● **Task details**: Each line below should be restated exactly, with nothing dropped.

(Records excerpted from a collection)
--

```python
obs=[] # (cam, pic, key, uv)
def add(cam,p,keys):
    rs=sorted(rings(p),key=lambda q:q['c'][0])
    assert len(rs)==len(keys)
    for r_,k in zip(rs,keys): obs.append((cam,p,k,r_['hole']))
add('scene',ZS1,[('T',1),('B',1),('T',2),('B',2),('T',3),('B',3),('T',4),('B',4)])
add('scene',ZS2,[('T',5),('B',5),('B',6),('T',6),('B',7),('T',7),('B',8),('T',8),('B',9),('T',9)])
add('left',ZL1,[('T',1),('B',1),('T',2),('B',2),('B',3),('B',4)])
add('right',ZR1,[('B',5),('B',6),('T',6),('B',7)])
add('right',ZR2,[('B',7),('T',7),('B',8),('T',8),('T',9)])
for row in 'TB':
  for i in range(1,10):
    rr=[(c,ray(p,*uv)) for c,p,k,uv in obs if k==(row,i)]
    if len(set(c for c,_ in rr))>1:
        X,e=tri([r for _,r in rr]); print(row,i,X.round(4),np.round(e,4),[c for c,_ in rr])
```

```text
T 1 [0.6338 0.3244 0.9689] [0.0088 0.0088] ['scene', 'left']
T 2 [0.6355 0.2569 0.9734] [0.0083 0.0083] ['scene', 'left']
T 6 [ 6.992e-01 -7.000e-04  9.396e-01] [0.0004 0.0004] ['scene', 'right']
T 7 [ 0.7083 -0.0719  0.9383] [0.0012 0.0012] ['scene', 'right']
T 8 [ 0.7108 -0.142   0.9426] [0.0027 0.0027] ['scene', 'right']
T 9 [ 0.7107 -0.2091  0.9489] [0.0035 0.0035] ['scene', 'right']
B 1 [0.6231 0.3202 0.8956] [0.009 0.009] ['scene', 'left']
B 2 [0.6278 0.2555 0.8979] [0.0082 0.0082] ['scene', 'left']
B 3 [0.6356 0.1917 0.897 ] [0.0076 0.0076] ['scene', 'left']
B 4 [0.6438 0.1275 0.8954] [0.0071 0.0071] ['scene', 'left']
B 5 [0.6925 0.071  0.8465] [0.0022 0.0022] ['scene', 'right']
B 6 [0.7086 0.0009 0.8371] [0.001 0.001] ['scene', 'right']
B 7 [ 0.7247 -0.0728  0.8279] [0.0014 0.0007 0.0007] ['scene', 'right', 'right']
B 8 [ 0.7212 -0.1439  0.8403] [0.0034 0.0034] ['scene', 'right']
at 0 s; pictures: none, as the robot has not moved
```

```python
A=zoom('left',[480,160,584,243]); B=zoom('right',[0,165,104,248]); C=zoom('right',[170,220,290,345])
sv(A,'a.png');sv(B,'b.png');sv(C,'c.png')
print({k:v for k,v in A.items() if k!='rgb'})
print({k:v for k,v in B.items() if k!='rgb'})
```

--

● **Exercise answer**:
```python
obs=[] # (cam, pic, key, uv)
def add(cam,p,keys):
    rs=sorted(rings(p),key=lambda q:q['c'][0])
    assert len(rs)==len(keys)
    for r_,k in zip(rs,keys): obs.append((cam,p,k,r_['hole']))
add('scene',ZS1,[('T',1),('B',1),('T',2),('B',2),('T',3),('B',3),('T',4),('B',4)])
add('scene',ZS2,[('T',5),('B',5),('B',6),('T',6),('B',7),('T',7),('B',8),('T',8),('B',9),('T',9)])
add('left',ZL1,[('T',1),('B',1),('T',2),('B',2),('B',3),('B',4)])
add('right',ZR1,[('B',5),('B',6),('T',6),('B',7)])
add('right',ZR2,[('B',7),('T',7),('B',8),('T',8),('T',9)])
for row in 'TB':
  for i in range(1,10):
    rr=[(c,ray(p,*uv)) for c,p,k,uv in obs if k==(row,i)]
    if len(set(c for c,_ in rr))>1:
        X,e=tri([r for _,r in rr]); print(row,i,X.round(4),np.round(e,4),[c for c,_ in rr])
```

```text
T 1 [0.6338 0.3244 0.9689] [0.0088 0.0088] ['scene', 'left']
T 2 [0.6355 0.2569 0.9734] [0.0083 0.0083] ['scene', 'left']
T 6 [ 6.992e-01 -7.000e-04  9.396e-01] [0.0004 0.0004] ['scene', 'right']
T 7 [ 0.7083 -0.0719  0.9383] [0.0012 0.0012] ['scene', 'right']
T 8 [ 0.7108 -0.142   0.9426] [0.0027 0.0027] ['scene', 'right']
T 9 [ 0.7107 -0.2091  0.9489] [0.0035 0.0035] ['scene', 'right']
B 1 [0.6231 0.3202 0.8956] [0.009 0.009] ['scene', 'left']
B 2 [0.6278 0.2555 0.8979] [0.0082 0.0082] ['scene', 'left']
B 3 [0.6356 0.1917 0.897 ] [0.0076 0.0076] ['scene', 'left']
B 4 [0.6438 0.1275 0.8954] [0.0071 0.0071] ['scene', 'left']
B 5 [0.6925 0.071  0.8465] [0.0022 0.0022] ['scene', 'right']
B 6 [0.7086 0.0009 0.8371] [0.001 0.001] ['scene', 'right']
B 7 [ 0.7247 -0.0728  0.8279] [0.0014 0.0007 0.0007] ['scene', 'right', 'right']
B 8 [ 0.7212 -0.1439  0.8403] [0.0034 0.0034] ['scene', 'right']
at 0 s; pictures: none, as the robot has not moved
```

```python
A=zoom('left',[480,160,584,243]); B=zoom('right',[0,165,104,248]); C=zoom('right',[170,220,290,345])
sv(A,'a.png');sv(B,'b.png');sv(C,'c.png')
print({k:v for k,v in A.items() if k!='rgb'})
print({k:v for k,v in B.items() if k!='rgb'})
```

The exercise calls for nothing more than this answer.